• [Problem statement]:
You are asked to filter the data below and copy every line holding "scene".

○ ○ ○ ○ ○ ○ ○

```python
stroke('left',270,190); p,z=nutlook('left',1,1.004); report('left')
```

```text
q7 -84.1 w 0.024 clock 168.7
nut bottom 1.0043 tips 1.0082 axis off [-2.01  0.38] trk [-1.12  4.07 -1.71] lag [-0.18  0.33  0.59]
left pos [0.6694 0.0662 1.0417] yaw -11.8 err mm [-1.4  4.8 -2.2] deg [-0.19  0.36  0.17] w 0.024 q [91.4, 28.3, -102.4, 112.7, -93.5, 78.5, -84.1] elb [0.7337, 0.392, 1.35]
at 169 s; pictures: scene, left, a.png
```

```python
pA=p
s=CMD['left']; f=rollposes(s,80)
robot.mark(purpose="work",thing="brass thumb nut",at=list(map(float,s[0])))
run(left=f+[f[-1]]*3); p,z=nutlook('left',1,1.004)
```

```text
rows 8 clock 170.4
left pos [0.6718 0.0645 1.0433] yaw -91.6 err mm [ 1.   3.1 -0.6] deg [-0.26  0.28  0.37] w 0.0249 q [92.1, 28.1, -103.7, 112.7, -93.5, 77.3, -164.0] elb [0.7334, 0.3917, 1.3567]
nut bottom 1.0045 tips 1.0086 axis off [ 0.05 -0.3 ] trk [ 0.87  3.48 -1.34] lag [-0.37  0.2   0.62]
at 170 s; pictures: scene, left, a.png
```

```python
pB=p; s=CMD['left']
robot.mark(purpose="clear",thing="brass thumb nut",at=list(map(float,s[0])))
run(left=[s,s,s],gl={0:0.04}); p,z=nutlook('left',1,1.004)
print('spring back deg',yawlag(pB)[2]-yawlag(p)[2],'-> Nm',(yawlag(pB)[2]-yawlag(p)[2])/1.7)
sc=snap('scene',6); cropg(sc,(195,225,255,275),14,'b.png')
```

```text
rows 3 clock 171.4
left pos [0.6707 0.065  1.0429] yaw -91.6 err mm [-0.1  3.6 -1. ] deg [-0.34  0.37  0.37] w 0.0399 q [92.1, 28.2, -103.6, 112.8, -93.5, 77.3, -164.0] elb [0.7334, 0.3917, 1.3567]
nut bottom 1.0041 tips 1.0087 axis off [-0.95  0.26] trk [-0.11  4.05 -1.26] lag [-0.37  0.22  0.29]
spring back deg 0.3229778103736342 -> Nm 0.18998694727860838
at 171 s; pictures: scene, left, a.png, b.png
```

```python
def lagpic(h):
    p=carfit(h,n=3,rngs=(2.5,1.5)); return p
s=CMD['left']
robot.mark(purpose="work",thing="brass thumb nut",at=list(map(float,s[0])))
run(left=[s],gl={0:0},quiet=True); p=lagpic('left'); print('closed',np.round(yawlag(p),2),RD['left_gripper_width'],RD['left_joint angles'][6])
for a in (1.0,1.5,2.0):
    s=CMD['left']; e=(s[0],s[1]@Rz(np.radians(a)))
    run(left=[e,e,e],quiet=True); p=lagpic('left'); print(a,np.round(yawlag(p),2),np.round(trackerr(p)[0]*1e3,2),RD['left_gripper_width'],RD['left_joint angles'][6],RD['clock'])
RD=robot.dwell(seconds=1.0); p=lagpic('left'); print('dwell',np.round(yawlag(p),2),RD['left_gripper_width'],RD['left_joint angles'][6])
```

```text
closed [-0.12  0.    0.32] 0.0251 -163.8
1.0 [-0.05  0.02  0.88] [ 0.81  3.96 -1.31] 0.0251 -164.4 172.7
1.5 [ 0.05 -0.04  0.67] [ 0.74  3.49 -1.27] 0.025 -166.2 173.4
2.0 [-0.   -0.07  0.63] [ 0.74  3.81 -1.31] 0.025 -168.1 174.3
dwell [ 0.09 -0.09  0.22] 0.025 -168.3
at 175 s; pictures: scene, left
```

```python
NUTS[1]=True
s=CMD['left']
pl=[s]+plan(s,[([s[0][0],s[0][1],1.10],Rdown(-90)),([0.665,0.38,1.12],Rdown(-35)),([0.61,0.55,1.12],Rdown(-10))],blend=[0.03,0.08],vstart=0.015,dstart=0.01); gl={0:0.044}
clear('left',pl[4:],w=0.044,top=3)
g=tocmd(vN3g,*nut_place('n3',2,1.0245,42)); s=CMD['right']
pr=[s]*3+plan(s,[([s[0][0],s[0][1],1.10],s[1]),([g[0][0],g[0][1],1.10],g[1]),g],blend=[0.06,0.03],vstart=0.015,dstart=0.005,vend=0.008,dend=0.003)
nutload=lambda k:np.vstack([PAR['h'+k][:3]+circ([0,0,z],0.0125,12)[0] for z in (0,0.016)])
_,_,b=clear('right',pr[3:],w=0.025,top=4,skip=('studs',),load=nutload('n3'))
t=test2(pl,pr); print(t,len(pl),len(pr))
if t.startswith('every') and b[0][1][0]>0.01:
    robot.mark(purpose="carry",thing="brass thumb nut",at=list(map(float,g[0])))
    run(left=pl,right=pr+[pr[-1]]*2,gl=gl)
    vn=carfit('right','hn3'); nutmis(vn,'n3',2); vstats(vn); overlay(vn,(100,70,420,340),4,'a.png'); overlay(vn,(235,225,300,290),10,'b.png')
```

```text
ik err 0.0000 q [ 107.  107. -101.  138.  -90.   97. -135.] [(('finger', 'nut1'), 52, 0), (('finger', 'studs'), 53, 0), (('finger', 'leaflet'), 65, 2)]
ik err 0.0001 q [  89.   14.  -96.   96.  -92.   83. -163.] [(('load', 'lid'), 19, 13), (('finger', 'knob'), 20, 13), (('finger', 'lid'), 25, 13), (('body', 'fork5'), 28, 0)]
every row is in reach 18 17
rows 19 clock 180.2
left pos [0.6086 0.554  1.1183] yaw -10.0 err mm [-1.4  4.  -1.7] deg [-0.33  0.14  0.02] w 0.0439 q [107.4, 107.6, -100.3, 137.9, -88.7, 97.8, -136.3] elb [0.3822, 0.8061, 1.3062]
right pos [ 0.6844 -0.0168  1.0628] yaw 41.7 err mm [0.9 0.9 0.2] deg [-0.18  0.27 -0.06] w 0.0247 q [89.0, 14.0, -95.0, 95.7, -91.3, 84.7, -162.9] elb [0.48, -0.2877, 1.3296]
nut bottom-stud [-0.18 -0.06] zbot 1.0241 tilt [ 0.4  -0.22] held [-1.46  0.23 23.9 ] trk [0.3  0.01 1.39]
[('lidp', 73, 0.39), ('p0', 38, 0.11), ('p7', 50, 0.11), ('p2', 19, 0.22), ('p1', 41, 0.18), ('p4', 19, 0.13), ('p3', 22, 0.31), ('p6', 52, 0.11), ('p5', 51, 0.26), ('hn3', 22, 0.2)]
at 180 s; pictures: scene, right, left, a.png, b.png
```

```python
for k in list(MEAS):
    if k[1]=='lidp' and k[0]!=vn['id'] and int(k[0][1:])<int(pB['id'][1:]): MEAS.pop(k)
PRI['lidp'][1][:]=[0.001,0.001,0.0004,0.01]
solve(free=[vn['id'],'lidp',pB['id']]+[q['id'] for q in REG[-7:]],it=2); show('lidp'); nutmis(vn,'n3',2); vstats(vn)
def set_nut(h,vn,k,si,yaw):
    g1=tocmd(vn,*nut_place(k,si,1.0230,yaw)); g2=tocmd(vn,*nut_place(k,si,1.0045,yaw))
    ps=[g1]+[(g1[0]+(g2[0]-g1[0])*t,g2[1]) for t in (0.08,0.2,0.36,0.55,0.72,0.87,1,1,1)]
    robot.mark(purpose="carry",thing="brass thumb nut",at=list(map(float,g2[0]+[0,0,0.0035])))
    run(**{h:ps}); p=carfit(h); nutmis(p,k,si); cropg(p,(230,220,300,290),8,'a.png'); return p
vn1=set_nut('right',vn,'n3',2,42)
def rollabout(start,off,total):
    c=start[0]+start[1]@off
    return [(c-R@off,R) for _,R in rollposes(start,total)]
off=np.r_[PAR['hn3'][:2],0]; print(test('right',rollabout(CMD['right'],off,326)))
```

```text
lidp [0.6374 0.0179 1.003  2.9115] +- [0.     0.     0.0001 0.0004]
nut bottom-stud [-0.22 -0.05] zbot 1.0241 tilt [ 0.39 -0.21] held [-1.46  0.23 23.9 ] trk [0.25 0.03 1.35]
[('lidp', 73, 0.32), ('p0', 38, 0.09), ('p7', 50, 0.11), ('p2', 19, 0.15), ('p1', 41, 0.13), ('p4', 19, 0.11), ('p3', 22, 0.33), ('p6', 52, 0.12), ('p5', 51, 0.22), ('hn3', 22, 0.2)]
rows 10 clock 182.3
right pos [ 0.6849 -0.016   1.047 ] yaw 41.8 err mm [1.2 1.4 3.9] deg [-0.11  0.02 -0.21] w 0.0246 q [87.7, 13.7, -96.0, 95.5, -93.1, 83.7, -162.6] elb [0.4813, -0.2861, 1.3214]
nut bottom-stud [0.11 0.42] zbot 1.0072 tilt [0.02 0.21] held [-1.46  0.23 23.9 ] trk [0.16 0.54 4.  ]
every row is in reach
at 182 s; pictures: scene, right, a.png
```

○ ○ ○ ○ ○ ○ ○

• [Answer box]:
at 169 s; pictures: scene, left, a.png
at 170 s; pictures: scene, left, a.png
sc=snap('scene',6); cropg(sc,(195,225,255,275),14,'b.png')
at 171 s; pictures: scene, left, a.png, b.png
at 175 s; pictures: scene, left
at 180 s; pictures: scene, right, left, a.png, b.png
at 182 s; pictures: scene, right, a.png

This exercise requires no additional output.